Bien que Nickels ait fait campagne massivement sur les problèmes de transport en commun, ses priorités du premier mandat se sont rapidement étendues. "Il est devenu très clair que l'économie, et essayer de remettre les gens au travail, serait au premier plan", se souvient Nickels.

Comment le prochain maire de Seattle reconstruira-t-il l'économie après COVID ?

Deux décennies plus tard, Seattle choisit un maire dont la principale priorité sera de sortir la ville d'une autre crise économique.

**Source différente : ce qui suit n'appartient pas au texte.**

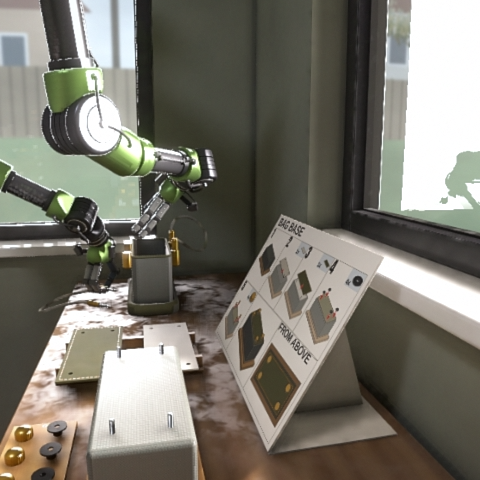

C'est un défi de taille. Bien que l'économie de Seattle ait considérablement rebondi depuis les profondeurs de la pandémie, un rétablissement complet pourrait prendre un an ou plus, en partie grâce aux dommages persistants de la pandémie. Mais le nouveau maire devra également naviguer dans de profonds désaccords politiques sur la meilleure façon de relancer l'économie, ou même à quoi devrait ressembler une économie « reprise ».

Ces politiques de relance ont déjà fait surface à l'approche de la primaire (les bulletins de vote sont attendus le 3 août)  : une querelle entre l'establishment du centre-ville de Seattle, qui considère le centre-ville comme le moteur de la reprise, et une candidate de premier plan, M. Lorena González, défend une stratégie plus large axée sur « tous nos quartiers à travers la ville ».

Une ville, plusieurs récupérations

La querelle est largement performative – mais elle souligne un défi clé pour la reprise de Seattle : le prochain maire supervisera non seulement « une » économie, mais une communauté économique diversifiée dont les divers éléments ne se sont pas rétablis au même rythme.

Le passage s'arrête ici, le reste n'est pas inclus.